Back to Basics – Reviving ethnoveterinary Practices

India is a country with a rich civilization that also carries a vast reservoir of diverse knowledge. Indian civilization has valued knowledge, as evidenced by the country’s astoundingly massive corpus of intellectual writings, and the largest manuscript collection in the world, including its documented history of texts, thinkers, and educational institutions across a wide range of subject areas. These knowledge systems can be assessed using benchmarks other than Western standards. Even by today’s standards, many ancient sciences and technologies were highly sophisticated and more suited to specific regions, subjected to peculiar conditions than their “modern” counterparts, despite the term “traditional” frequently connoting “primitive” or “outdated” Systems.
In India, ethnoveterinary practices have been common since time immemorial. This knowledge is imprinted and carried to future generations in the form of text manuscripts, by word of mouth while most of the folk health practices largely remain undocumented.

According to the Government of India 2011 census data, the scheduled tribe population in India is about 8.6% of the total population. This population is subjected to abject poverty and economic backwardness, often lacking in proper education and healthcare facilities. For healthcare, the scheduled tribes mainly rely on traditional medicines that solely depend upon the supply through native medicinal plants.
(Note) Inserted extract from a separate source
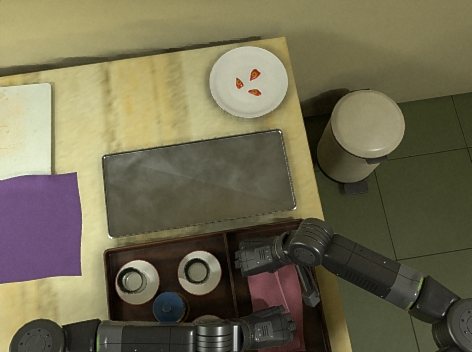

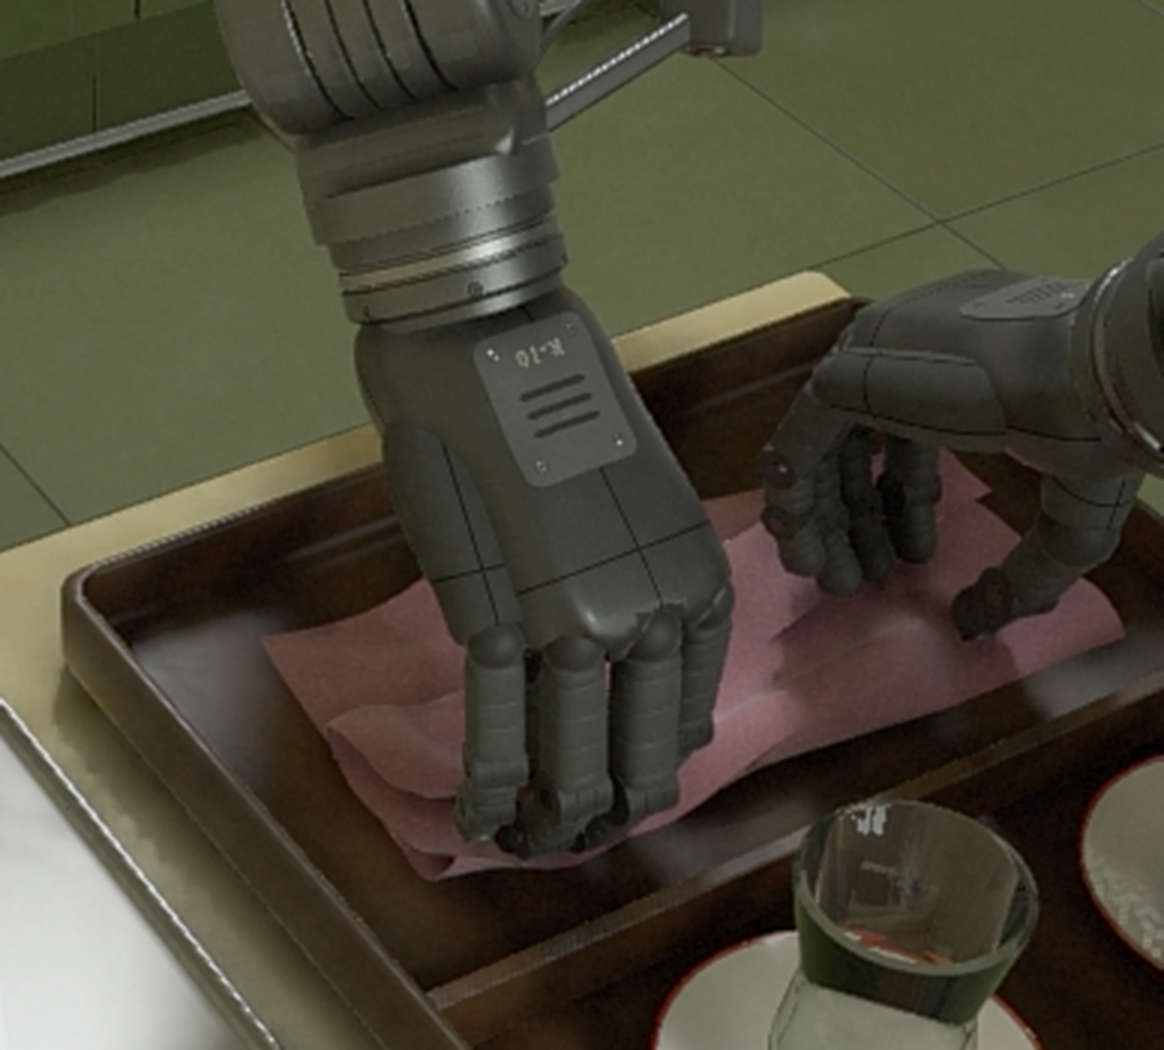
Their knowledge of tribal medicine, also referred to as “folk” or “indigenous” medicine, is primarily oral and is typically passed down orally from generation to generation without the use of written records, making record-keeping and documentation nearly impossible. Currently, however, the indigenous knowledge of these practices is gradually disappearing due to the dominant urban culture. Studies indicate that about 8000 plant species and about 25,000 formulations based on folk medicine are used by India’s tribal and ethnic populations as part of their healthcare systems.

To revive and benefit from these “primitive” or “outdated” medicinal practices, the Gram Nirman team of Caritas India has identified, brought attention to, and attempted to restore the age-old practices with local village-based practitioners. The community was motivated to reinstate this kind of practice for the next generation after the Asset Based Community Driven Development exercise (ABCD) assisted them in realizing that traditional skills and knowledge are gradually disappearing. The Gram Nirman program has made it easier to find ethnoveterinary practitioners who can instruct the next generation so they can study and work in their communities. Herbs, flowers, and bushes that might be found locally were utilized to make medications for cattle like cows as well as small ruminants like pigs, chickens, and goats. The Gram Nirman team is prepared to document and disseminate these kinds of practices for upcoming generations with the support of Caritas Australia.
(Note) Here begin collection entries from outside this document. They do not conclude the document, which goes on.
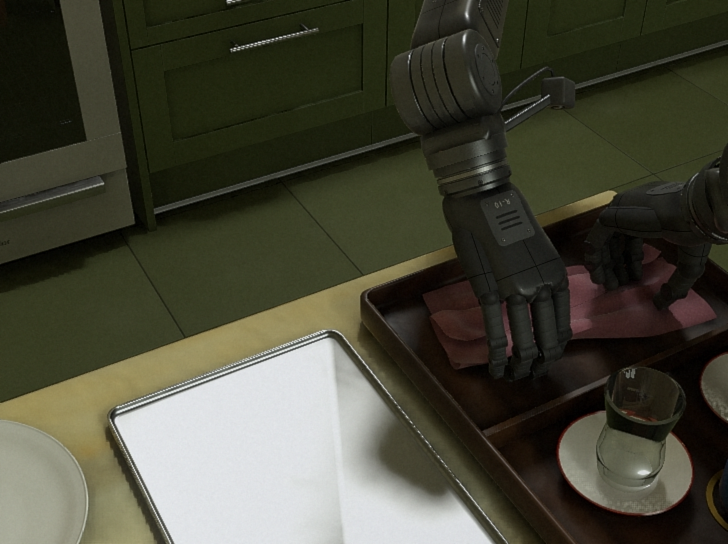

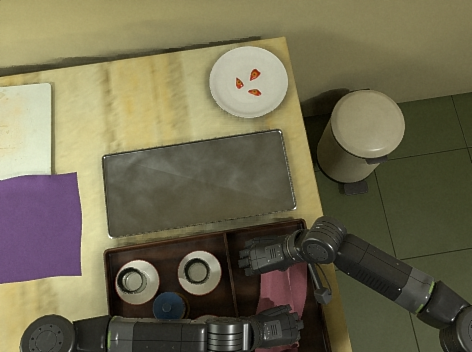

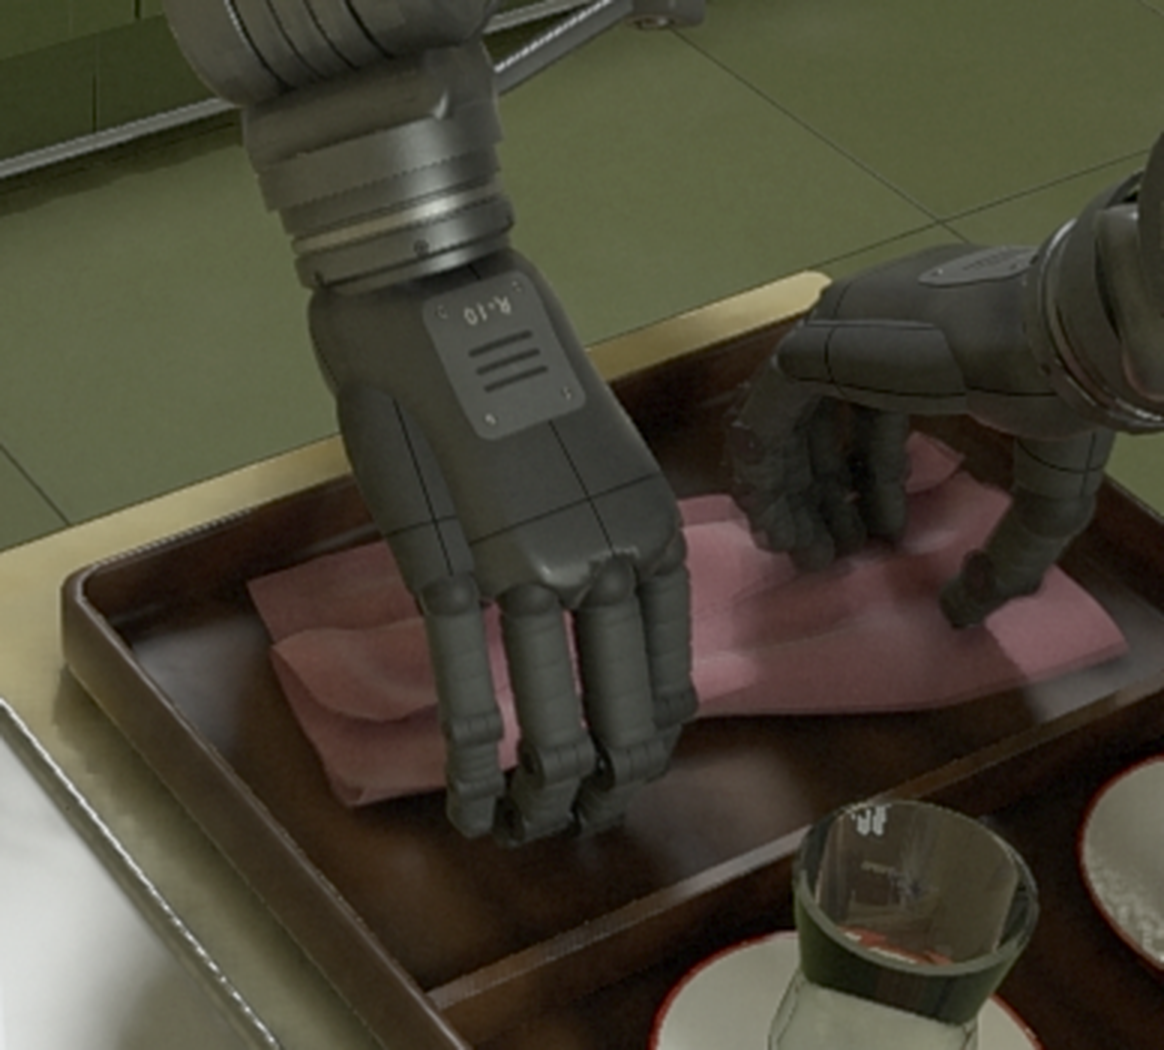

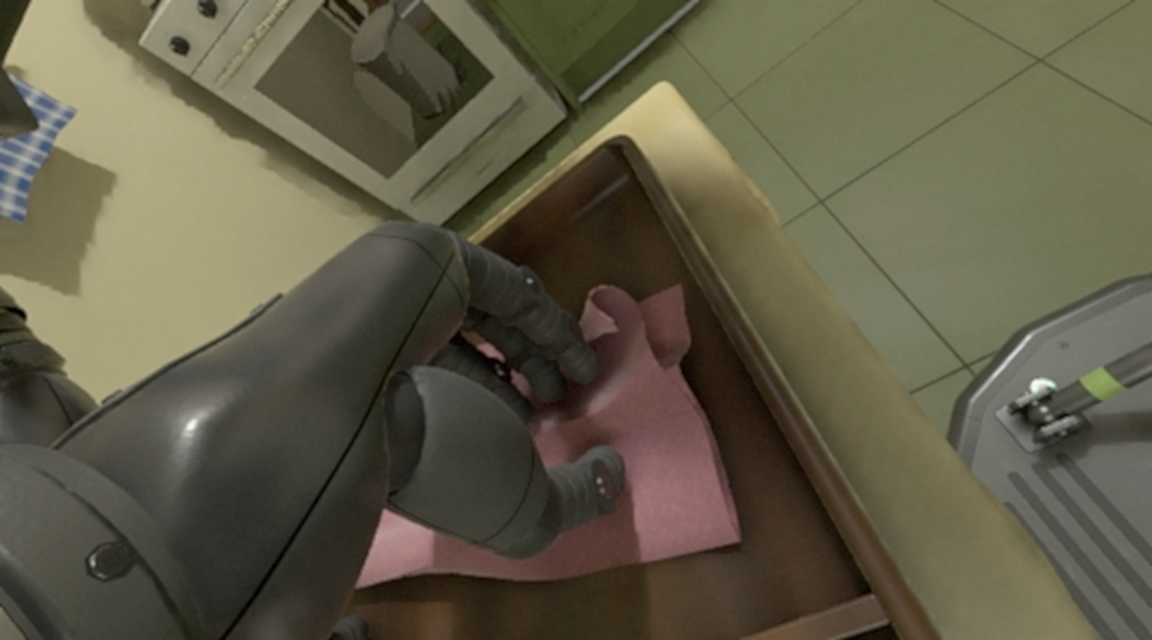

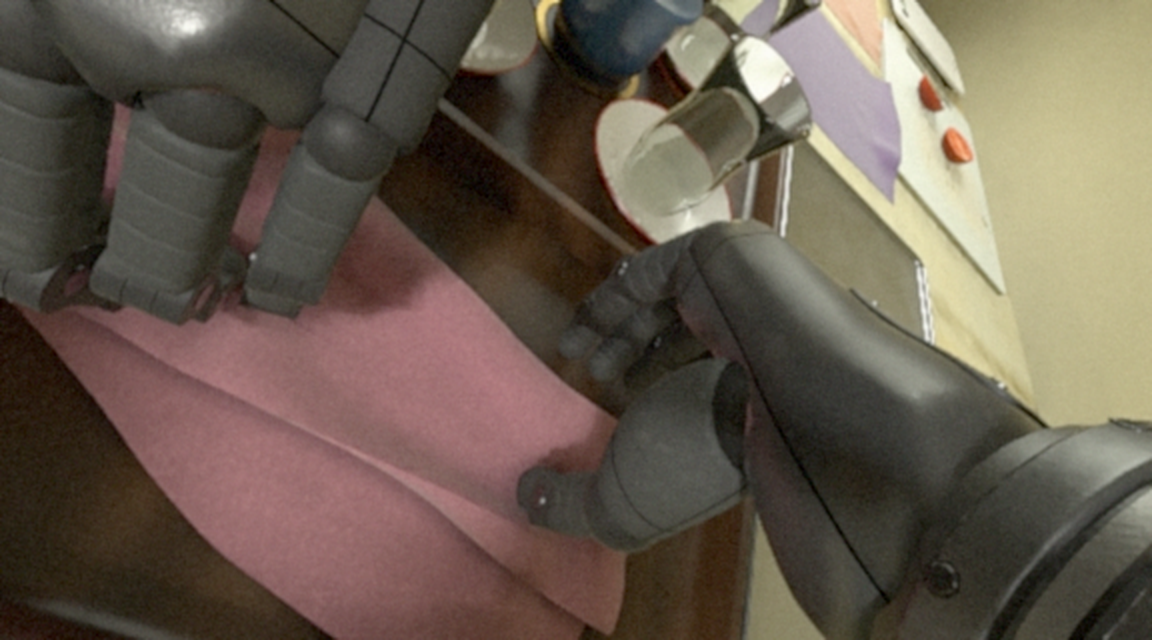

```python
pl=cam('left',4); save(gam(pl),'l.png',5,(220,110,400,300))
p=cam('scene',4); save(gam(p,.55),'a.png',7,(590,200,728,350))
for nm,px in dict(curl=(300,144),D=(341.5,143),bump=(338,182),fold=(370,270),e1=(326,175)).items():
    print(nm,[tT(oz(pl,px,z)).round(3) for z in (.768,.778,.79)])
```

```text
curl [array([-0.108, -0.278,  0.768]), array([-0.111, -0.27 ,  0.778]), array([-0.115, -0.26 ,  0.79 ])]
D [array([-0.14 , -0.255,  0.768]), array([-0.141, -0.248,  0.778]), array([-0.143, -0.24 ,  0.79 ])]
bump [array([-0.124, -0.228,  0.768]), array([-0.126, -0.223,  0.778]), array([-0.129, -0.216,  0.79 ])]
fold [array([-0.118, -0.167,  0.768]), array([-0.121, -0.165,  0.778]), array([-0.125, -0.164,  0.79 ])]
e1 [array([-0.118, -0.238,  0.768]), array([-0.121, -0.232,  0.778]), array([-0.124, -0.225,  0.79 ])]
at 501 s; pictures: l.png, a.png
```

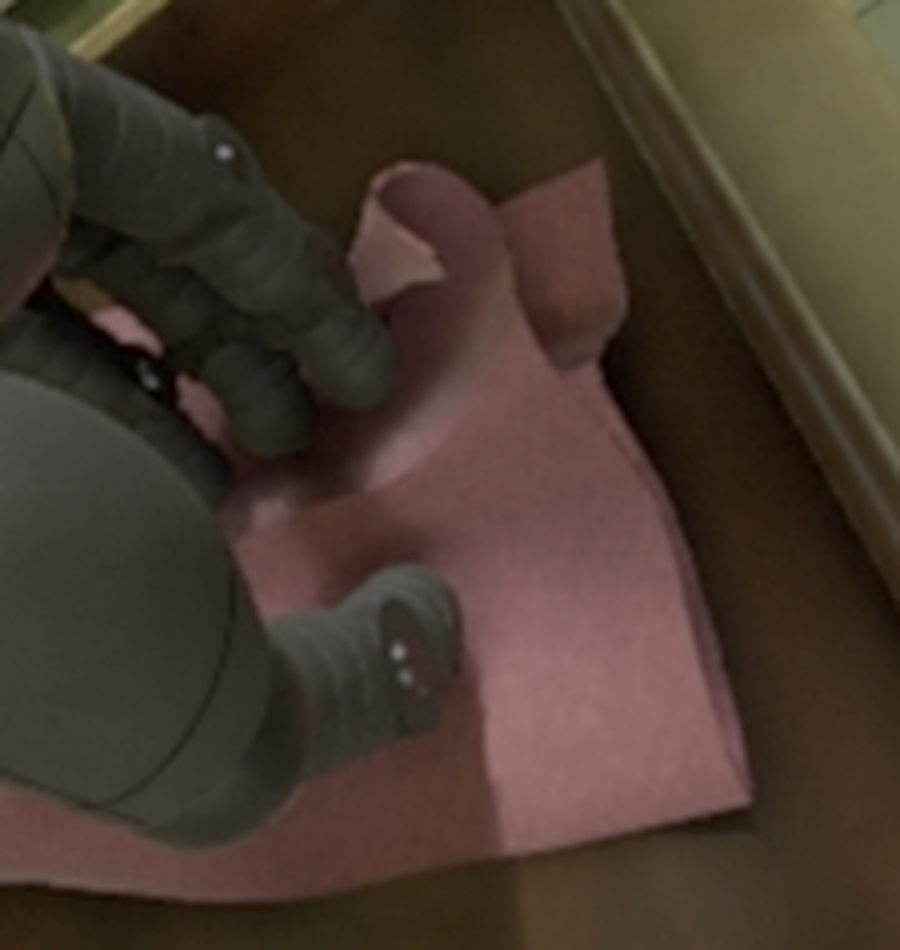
As witnessed by the community in the past, one of the most significant viral infections affecting poultry is Ranikhet disease, often called Newcastle disease, which affects a variety of birds, including chickens. Pigs suffering from swine flu may exhibit symptoms such as fever, depression, coughing (barking), discharge from the nose or eyes, and other dire symptoms. Acute infectious diseases like gal-ghotu can affect sheep, goats, and cattle. Usually, the illness becomes endemic shortly before and during the monsoon season. Some animals pass away within 24 to 36 hours of becoming ill. PPR disease—also referred to as “Goat Plague”—is an acute, highly contagious, transboundary viral disease that affects sheep and goats. Such diseases have significantly reduced the productivity of small ruminants in many areas of the Gram Nirman program field area and caused high rates of morbidity and mortality, rendering severe financial blow to the farmer. By reintroducing ethnoveterinary treatment, the Gram Nirman program is attempting to revive and restore indigenous solutions that could be easily practised by the community.

Mr. Bachray Munda is one of the ethnoveterinary practitioners who hails from Kamta village Angara block, Ranchi District of Jharkhand. Munda carries a sound knowledge of primitive/old practice of treating cattle like cows as well as small ruminants like pigs, chickens, and goats. He has been passing the knowledge to the young generation and prepared 55 more individuals who have learned the traditional methods of treating ruminants. These individuals are now playing a major role in the restoration of these “primitive” or “outdated” medicinal practices in 15 villages of Angara Block.


With similar initiatives in place in 11 districts, 165 isolated villages in Jharkhand and Chhattisgarh are covered. Over time, the tribal communities have come to understand that, when compared to modern treatment, indigenous medicine is a highly viable option for remote villages where accessibility is a major challenge. Herds of animals often die due to untimely medication from veterinary departments or local clinics. As a preventative effort, the community has begun using traditional medication to treat animals based on inherited indigenous practices.